Now, there were some 200-300 years between the time when Sir Isaac Newton first developed the calculus^† and the laws of motion and the time when Einstein came along and challenged those laws. During those years, there were many other physicists and mathematicians who took those basic laws and developed some fairly complex means of understanding the behavior of mechanical things, such as a spinning top or the motion of the earth around the sun.

But also during those years, there were other scientists (physicists and mathematicians) doing experiments with electricity and magnetism and developing rules and laws for this sort of thing. They, of course, were able to use quite a few of the mathematical and mechanical laws developed by Newton and other scientists to help them solve problems concerning electric and magnetic fields.

By the end of the 19th century, many facets of physics and science were fairly understood, and many scientists believed that there was really very little left to be discovered. All of physics would be completely finished within the next few years and everything physical in the universe would be known.

Then Einstein came along (and Quantum Mechanics- which I will discuss shortly) and changed the way we look at everything. Now, we have examined some of this in an earlier chapter, but did not go into very much detail, then-here, we must and will.

There is, even to this day, some question as to whether Einstein knew of the Michelson-Morley experiment when he wrote his original papers. He, himself, claims not to have known about it¹, but subsequent writings of his make mention of it and cite it as sufficient reason to question the "status quo" (referring to Newton's laws of motion).

I do not wish to repeat his arguments verbatim (especially since they are already written in another book), but since they are rather difficult to follow, I will render a simplified version of it.

The Special Theory of Relativity is built upon the principle of the constancy of the speed of light in a vacuum-no matter what the frame of reference. This is to say in particular, that if two observers, one moving and one stationary, were to measure the velocity of a beam of light, no matter whether the source of the beam is moving or not, both observers will measure the value c (the speed of light). This was the result of the Michelson-Morley experiment (or, at least, what was inferred from it).

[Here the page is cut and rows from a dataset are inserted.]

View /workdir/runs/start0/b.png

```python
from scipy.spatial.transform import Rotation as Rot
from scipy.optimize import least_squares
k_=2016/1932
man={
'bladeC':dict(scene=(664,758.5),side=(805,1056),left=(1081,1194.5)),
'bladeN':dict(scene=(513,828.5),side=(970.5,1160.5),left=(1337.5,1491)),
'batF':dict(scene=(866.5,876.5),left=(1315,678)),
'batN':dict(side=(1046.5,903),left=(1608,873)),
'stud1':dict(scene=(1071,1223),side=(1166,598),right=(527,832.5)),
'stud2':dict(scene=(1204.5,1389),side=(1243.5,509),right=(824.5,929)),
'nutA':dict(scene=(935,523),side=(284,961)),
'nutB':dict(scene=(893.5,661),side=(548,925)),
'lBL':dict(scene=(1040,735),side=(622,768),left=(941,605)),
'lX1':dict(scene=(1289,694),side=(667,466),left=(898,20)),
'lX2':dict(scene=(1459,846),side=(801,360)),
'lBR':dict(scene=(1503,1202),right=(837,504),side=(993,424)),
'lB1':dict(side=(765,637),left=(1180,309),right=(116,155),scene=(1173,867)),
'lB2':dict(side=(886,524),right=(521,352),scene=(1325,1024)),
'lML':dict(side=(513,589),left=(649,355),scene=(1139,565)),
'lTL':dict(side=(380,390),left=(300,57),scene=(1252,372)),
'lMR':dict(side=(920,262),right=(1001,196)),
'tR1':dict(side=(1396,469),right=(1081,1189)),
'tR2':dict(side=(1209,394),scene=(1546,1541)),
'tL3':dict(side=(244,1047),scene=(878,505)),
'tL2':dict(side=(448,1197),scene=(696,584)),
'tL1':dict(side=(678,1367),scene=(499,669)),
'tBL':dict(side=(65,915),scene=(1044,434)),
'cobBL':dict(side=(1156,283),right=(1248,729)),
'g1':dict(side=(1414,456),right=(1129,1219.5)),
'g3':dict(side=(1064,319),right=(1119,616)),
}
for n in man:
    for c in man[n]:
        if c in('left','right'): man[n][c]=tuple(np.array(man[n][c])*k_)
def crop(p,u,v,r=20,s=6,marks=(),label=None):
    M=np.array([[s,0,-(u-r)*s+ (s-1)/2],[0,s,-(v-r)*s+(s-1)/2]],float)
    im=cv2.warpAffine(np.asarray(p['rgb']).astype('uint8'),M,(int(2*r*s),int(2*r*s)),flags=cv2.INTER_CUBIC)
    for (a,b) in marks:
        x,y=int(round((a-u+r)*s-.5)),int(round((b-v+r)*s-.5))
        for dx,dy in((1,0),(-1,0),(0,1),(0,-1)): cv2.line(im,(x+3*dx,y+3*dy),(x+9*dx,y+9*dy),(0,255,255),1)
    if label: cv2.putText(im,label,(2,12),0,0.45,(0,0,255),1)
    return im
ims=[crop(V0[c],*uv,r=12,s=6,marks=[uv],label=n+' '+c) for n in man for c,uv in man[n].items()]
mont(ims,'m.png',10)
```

Einstein used the concept of simultaneity ("simultaneous" events) to get his idea across. Before he could attack this problem, he had to define what was meant by the "synchronicity" of clocks-that is-what made two clocks synchronous. It is, in fact, somewhat difficult to deal with this concept, but here is how it goes;

Figure 3.1 A ray of light moving between two clocks defines synchronicity of the clocks.

Suppose that there are two clocks in space at points A and B, separated by some distance "l," which we shall call the length of the distance between them. Next, suppose that a ray of light leaves the first clock at time t_A, which is the time read on a clock at point A. At time t_B, the ray of light strikes a mirror located next to another clock at point B and is reflected back towards point A. The ray of light then returns to point A at time t_A', as read on the clock at point A².

He resolved the problem of synchronicity in the following manner; If the times required for the light beam to go and then return, as read on the clocks, are equal, those clocks are said to be synchronous. For example, suppose that clock A reads 1:00 o'clock when the light ray leaves it. Then the clock at B receives (and reflects) the light at 2:00, and the light ray finally returns to A at 3:00 o'clock.

We can (and Einstein did) write an equation which defines synchronicity. If

then the two clocks are said to be synchronous. In our example

and t_A'= 3:00 o'clock

so that

Therefore, the two clocks in this example are synchronous. Suppose then, that the clock at t_b read 1:30 instead of 2:00; then the equation would look like this

and 0:30 ¹ 1:30

which would mean that the clocks are not synchronous. This was Einstein's definition of synchronicity. From this definition, we may now examine certain problems with the understanding of classical phenomena-particularly problems with motion and Newton's laws.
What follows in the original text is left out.